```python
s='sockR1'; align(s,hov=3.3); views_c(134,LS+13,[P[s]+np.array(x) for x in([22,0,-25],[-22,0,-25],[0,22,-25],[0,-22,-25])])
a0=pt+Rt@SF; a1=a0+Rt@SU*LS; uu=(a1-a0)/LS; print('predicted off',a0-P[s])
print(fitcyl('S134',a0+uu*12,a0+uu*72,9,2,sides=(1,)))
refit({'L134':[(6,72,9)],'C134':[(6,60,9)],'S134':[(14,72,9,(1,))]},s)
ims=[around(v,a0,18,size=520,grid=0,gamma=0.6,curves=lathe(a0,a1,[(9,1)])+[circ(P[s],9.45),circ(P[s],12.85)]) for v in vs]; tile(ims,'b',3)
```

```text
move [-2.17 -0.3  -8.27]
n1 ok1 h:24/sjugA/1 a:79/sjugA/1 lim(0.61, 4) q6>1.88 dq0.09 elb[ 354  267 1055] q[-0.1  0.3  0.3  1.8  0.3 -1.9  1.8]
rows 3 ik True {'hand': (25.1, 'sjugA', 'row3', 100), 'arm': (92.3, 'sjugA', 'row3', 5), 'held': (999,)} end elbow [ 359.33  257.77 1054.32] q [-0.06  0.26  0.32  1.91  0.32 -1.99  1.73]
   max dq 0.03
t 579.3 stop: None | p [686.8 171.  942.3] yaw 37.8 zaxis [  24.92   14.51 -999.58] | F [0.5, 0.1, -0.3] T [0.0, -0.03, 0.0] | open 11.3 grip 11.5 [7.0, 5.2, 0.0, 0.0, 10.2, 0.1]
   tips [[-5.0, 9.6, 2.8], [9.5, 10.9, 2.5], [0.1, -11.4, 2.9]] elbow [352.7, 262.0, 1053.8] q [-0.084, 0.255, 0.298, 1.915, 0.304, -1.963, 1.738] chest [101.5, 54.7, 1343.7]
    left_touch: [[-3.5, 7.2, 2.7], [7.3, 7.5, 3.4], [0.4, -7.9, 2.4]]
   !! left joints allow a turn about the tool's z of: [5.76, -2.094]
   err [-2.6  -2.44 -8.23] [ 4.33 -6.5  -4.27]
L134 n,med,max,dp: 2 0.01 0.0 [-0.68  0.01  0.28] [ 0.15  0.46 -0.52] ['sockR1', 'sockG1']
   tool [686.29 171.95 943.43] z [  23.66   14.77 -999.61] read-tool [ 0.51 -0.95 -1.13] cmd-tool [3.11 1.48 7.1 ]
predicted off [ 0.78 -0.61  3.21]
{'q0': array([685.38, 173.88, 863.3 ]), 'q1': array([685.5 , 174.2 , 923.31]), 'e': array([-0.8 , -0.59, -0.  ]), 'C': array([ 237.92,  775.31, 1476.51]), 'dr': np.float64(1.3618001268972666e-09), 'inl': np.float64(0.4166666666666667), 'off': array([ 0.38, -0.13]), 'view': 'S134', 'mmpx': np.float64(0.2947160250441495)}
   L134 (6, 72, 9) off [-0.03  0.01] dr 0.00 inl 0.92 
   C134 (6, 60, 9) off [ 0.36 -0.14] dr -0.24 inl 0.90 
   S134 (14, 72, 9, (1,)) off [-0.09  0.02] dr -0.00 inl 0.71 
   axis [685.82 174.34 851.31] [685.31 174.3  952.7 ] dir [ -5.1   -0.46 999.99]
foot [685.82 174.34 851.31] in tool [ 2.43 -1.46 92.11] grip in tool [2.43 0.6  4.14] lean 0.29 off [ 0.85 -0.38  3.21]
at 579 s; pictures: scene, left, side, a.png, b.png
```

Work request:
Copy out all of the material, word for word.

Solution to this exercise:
```python
s='sockR1'; align(s,hov=3.3); views_c(134,LS+13,[P[s]+np.array(x) for x in([22,0,-25],[-22,0,-25],[0,22,-25],[0,-22,-25])])
a0=pt+Rt@SF; a1=a0+Rt@SU*LS; uu=(a1-a0)/LS; print('predicted off',a0-P[s])
print(fitcyl('S134',a0+uu*12,a0+uu*72,9,2,sides=(1,)))
refit({'L134':[(6,72,9)],'C134':[(6,60,9)],'S134':[(14,72,9,(1,))]},s)
ims=[around(v,a0,18,size=520,grid=0,gamma=0.6,curves=lathe(a0,a1,[(9,1)])+[circ(P[s],9.45),circ(P[s],12.85)]) for v in vs]; tile(ims,'b',3)
```

```text
move [-2.17 -0.3  -8.27]
n1 ok1 h:24/sjugA/1 a:79/sjugA/1 lim(0.61, 4) q6>1.88 dq0.09 elb[ 354  267 1055] q[-0.1  0.3  0.3  1.8  0.3 -1.9  1.8]
rows 3 ik True {'hand': (25.1, 'sjugA', 'row3', 100), 'arm': (92.3, 'sjugA', 'row3', 5), 'held': (999,)} end elbow [ 359.33  257.77 1054.32] q [-0.06  0.26  0.32  1.91  0.32 -1.99  1.73]
   max dq 0.03
t 579.3 stop: None | p [686.8 171.  942.3] yaw 37.8 zaxis [  24.92   14.51 -999.58] | F [0.5, 0.1, -0.3] T [0.0, -0.03, 0.0] | open 11.3 grip 11.5 [7.0, 5.2, 0.0, 0.0, 10.2, 0.1]
   tips [[-5.0, 9.6, 2.8], [9.5, 10.9, 2.5], [0.1, -11.4, 2.9]] elbow [352.7, 262.0, 1053.8] q [-0.084, 0.255, 0.298, 1.915, 0.304, -1.963, 1.738] chest [101.5, 54.7, 1343.7]
    left_touch: [[-3.5, 7.2, 2.7], [7.3, 7.5, 3.4], [0.4, -7.9, 2.4]]
   !! left joints allow a turn about the tool's z of: [5.76, -2.094]
   err [-2.6  -2.44 -8.23] [ 4.33 -6.5  -4.27]
L134 n,med,max,dp: 2 0.01 0.0 [-0.68  0.01  0.28] [ 0.15  0.46 -0.52] ['sockR1', 'sockG1']
   tool [686.29 171.95 943.43] z [  23.66   14.77 -999.61] read-tool [ 0.51 -0.95 -1.13] cmd-tool [3.11 1.48 7.1 ]
predicted off [ 0.78 -0.61  3.21]
{'q0': array([685.38, 173.88, 863.3 ]), 'q1': array([685.5 , 174.2 , 923.31]), 'e': array([-0.8 , -0.59, -0.  ]), 'C': array([ 237.92,  775.31, 1476.51]), 'dr': np.float64(1.3618001268972666e-09), 'inl': np.float64(0.4166666666666667), 'off': array([ 0.38, -0.13]), 'view': 'S134', 'mmpx': np.float64(0.2947160250441495)}
   L134 (6, 72, 9) off [-0.03  0.01] dr 0.00 inl 0.92 
   C134 (6, 60, 9) off [ 0.36 -0.14] dr -0.24 inl 0.90 
   S134 (14, 72, 9, (1,)) off [-0.09  0.02] dr -0.00 inl 0.71 
   axis [685.82 174.34 851.31] [685.31 174.3  952.7 ] dir [ -5.1   -0.46 999.99]
foot [685.82 174.34 851.31] in tool [ 2.43 -1.46 92.11] grip in tool [2.43 0.6  4.14] lean 0.29 off [ 0.85 -0.38  3.21]
at 579 s; pictures: scene, left, side, a.png, b.png
```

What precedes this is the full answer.